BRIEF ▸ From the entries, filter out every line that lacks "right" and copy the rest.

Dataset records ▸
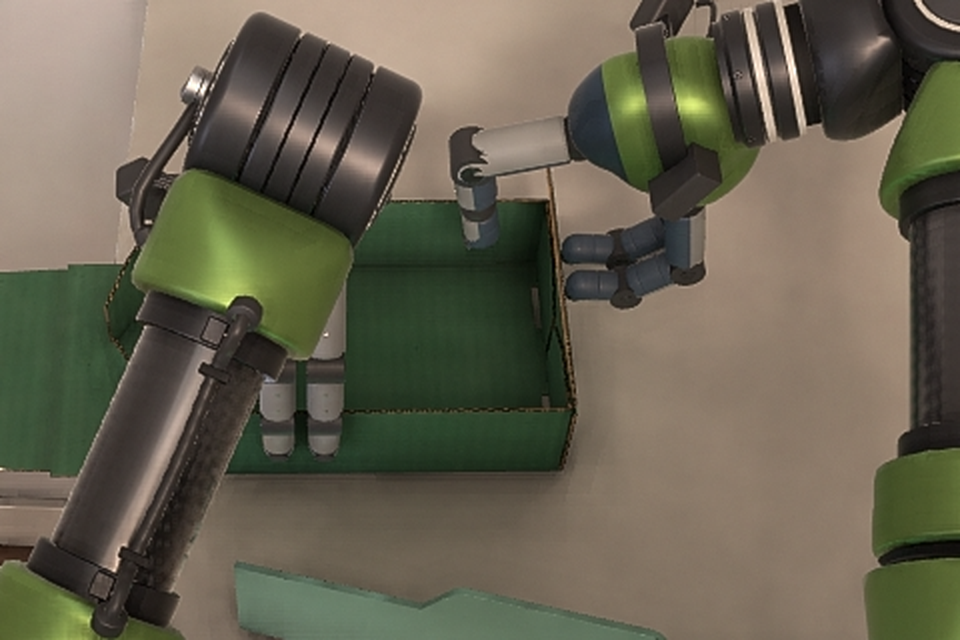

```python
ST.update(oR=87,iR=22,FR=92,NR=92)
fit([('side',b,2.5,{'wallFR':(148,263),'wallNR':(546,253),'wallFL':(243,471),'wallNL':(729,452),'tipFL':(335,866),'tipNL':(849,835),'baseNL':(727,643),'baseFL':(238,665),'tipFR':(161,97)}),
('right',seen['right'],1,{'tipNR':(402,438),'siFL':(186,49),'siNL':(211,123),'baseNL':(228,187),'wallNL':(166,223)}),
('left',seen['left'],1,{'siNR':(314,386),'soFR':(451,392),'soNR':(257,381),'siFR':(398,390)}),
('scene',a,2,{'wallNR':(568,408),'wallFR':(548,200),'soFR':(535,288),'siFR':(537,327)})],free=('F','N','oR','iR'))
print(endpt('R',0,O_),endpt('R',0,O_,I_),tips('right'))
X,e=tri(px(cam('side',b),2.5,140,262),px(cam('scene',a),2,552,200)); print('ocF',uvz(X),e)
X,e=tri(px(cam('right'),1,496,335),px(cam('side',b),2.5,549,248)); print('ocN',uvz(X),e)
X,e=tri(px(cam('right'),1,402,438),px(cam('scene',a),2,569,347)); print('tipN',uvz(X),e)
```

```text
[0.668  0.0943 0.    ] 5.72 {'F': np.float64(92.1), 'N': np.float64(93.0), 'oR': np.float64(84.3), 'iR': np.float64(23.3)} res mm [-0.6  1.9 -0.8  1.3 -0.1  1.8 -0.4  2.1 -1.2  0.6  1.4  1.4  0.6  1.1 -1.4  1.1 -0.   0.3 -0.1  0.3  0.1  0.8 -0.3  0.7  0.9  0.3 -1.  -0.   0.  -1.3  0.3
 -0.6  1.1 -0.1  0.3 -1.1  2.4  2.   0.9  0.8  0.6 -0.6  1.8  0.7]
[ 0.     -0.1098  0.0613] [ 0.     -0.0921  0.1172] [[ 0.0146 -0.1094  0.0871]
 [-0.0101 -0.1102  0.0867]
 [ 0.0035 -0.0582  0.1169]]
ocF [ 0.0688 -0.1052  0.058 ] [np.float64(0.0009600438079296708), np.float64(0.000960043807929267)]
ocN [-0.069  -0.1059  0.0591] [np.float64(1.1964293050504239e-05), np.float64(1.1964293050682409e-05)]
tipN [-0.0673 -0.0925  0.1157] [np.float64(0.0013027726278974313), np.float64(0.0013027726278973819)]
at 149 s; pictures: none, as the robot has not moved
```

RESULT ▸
('right',seen['right'],1,{'tipNR':(402,438),'siFL':(186,49),'siNL':(211,123),'baseNL':(228,187),'wallNL':(166,223)}),
print(endpt('R',0,O_),endpt('R',0,O_,I_),tips('right'))
X,e=tri(px(cam('right'),1,496,335),px(cam('side',b),2.5,549,248)); print('ocN',uvz(X),e)
X,e=tri(px(cam('right'),1,402,438),px(cam('scene',a),2,569,347)); print('tipN',uvz(X),e)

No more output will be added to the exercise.